久保憲司のロック・エンサイクロペディア

『This Is America』Childish Gambino…“ノー・ミュージック、ノー・ライフ”だと?音楽なんかで救われるわけないだろう?踊っていても救いはない。とにかく逃げるしかないんだ (久保憲司)

 

 

チャイルディッシュ・ガンビーノの「ディス・イズ・アメリカ」が話題です。

 

 

自分の感想を言わせてもらうなら、「ビヨンセなんかもファック・オフだ」と言っているところがかっこいいなと思いました。ゴスペル・シンガーというか、黒人教会のコーラス隊をマシンガンで撃ち殺すシーンです。

ビヨンセの6作目『レモネード』の黒人の女性の未来は南部(トラディショナル)にあると思わせるようなイメージ(とっても暗いんですけどね。詳しいことはこれについての過去の記事を読んでみてください)、コーチェラのライブでのあのマーチング・バンドに黒人、アメリカの未来があるかのような活気あふれるステージなどに対するチャイルディッシュ・ガンビーノの「そんな生ぬるいこと言ってんじゃないよ、ぶっ殺すぞ」というメッセージだと思ったのです。

要するに救いがないということです。

Pファンクのことを書いた時に、60年代にブラック・パワーで燃え上がった黒人たちは結局どこにも行けず、70年代の黒人は宇宙に救いを求めるしかなかった。それがドクター・フランケンシュタイン、Pファンクだと、書いたのですが、今のアメリカの黒人は宇宙にも助けを求めることが出来ないんだというのが「ディス・イズ・アメリカ」のPVのオチです。「暗闇をとにかく走るしかないんだ」とチャイルディッシュ・ガンビーノは言っているのです。

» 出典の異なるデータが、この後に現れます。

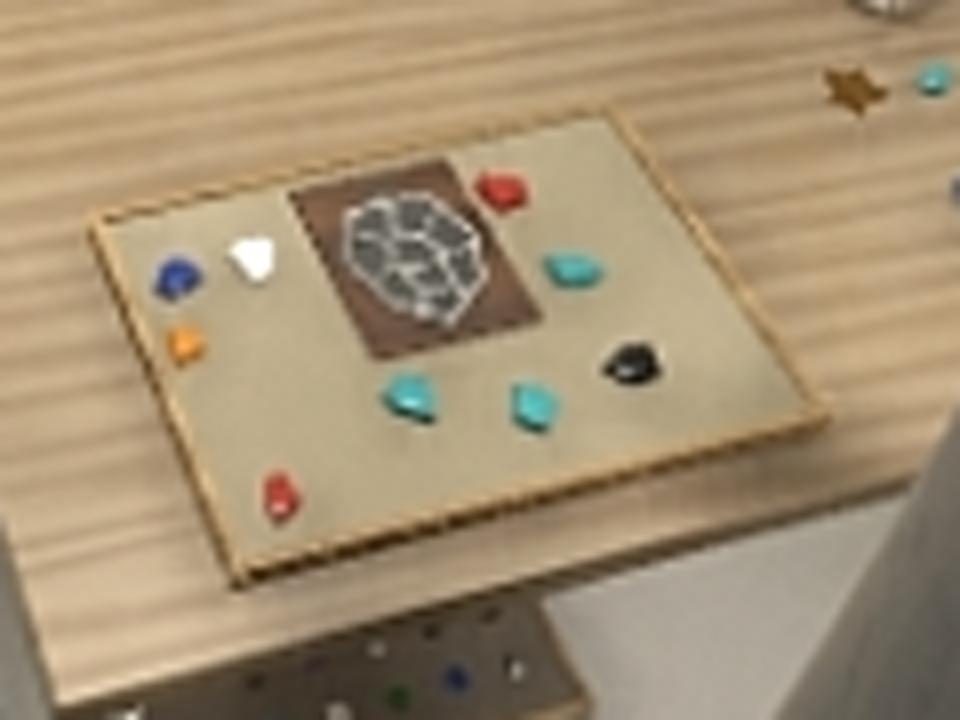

暗闇を目をひんむいて走るチャイルディッシュ・ガンビーノの姿は日本の漫画、アニメのシーンのようでしたね。日本もアメリカも一緒なんですよ。

「ディス・イズ・アメリカ」は踊っていても救いはないんだ、とにかく逃げるしかないんだというPVです。日本で言ったら、「“ノー・ミュージック、ノー・ライフ”だとふざけんじゃないよ、音楽なんかで救われるわけないだろう、髪の毛金髪にしてもなんも変わんないよ、ぶっ殺す」というわけです。金髪は関係ないですね。箭内さんに怒られます。

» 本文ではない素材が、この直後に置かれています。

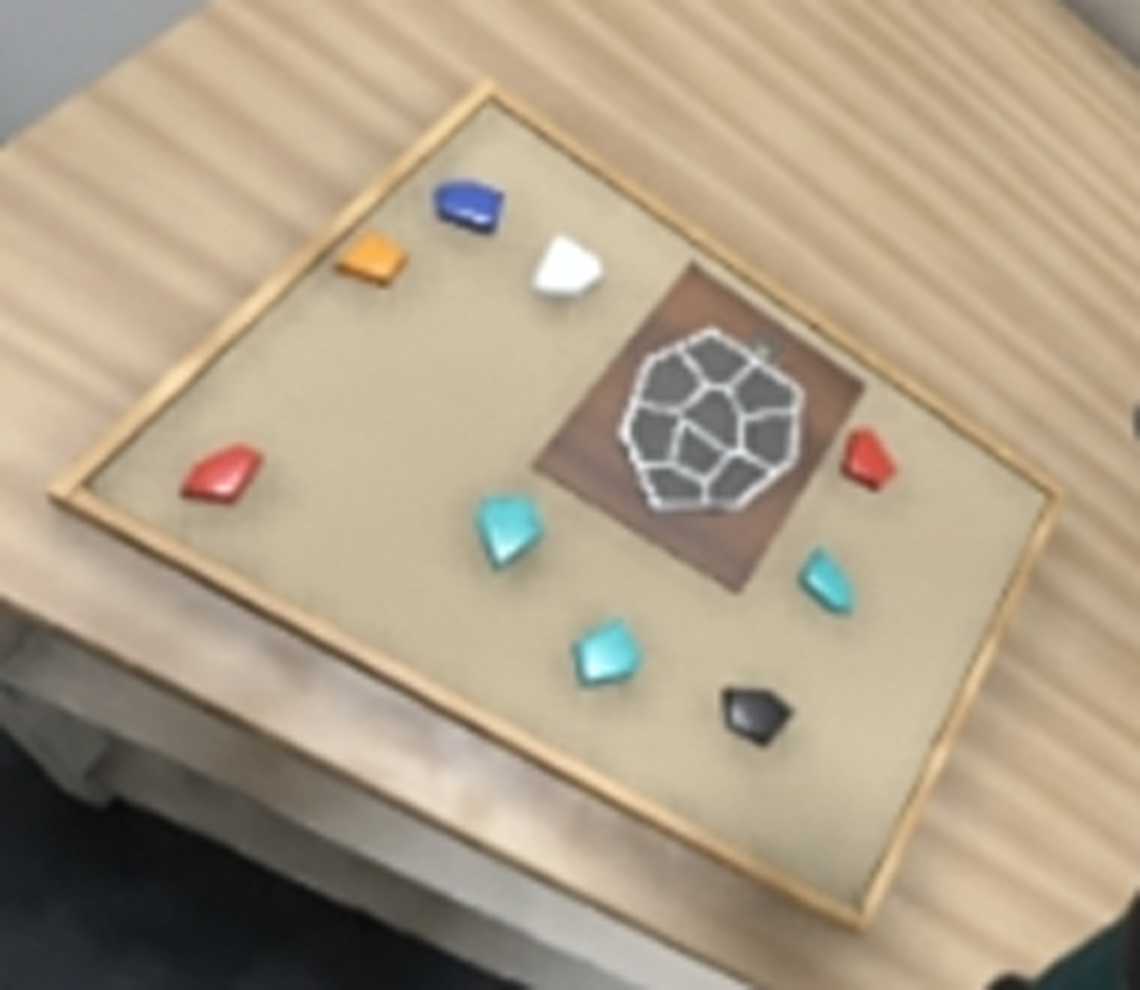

話がズレますが、Pファンクのパーラメントという名前はタバコの銘柄からきてるんですね。パーラメント=国会、すごい名前だなと思ってたらジョージ・クリントンの伝記「ファンクはつらいよ」で、彼が音楽をやりだし頃、ドゥ・ワップ時代、「グループ名を考える時は選択肢は限られており、ヴォーカル・グループの大半は、鳥、車、煙草から名前を取っていた。俺は煙草の銘柄を選んだが、喫煙者ではなかった」と出てきてびっくりしました。

自伝にはジョージ・クリントンが子供の頃(1945年頃でしょうか)の話も出てきます。

“アスパラガスを摘み、野原を駆け回ったことを覚えている。リチャードとロバートという白人の少年がふたりおり、俺と弟(俺とは一歳違い)のボビー・レイを釣りに連れて行ってくれたり、俺たちに農業のやり方を教えてくれたりした。また彼らからは、クー・クラックス・クラン(以下KKK)がシーツを被り、馬に乗ってやってくる夜には、家の中にいるように聞かされた”

ジョージ・クリントンは黒人をリンチするKKKが夜中ウロつく頃に子供時代を育ったのに、グループ名はタバコの銘柄、能天気な時代だ(そんな時代だから過激なことを言えるわけはないというのはよく理解してますが)。いや、僕が言いたいのは今の時代はそんなKKKが夜中走り回っていた頃よりもよくなっているのか!?ということなのだ。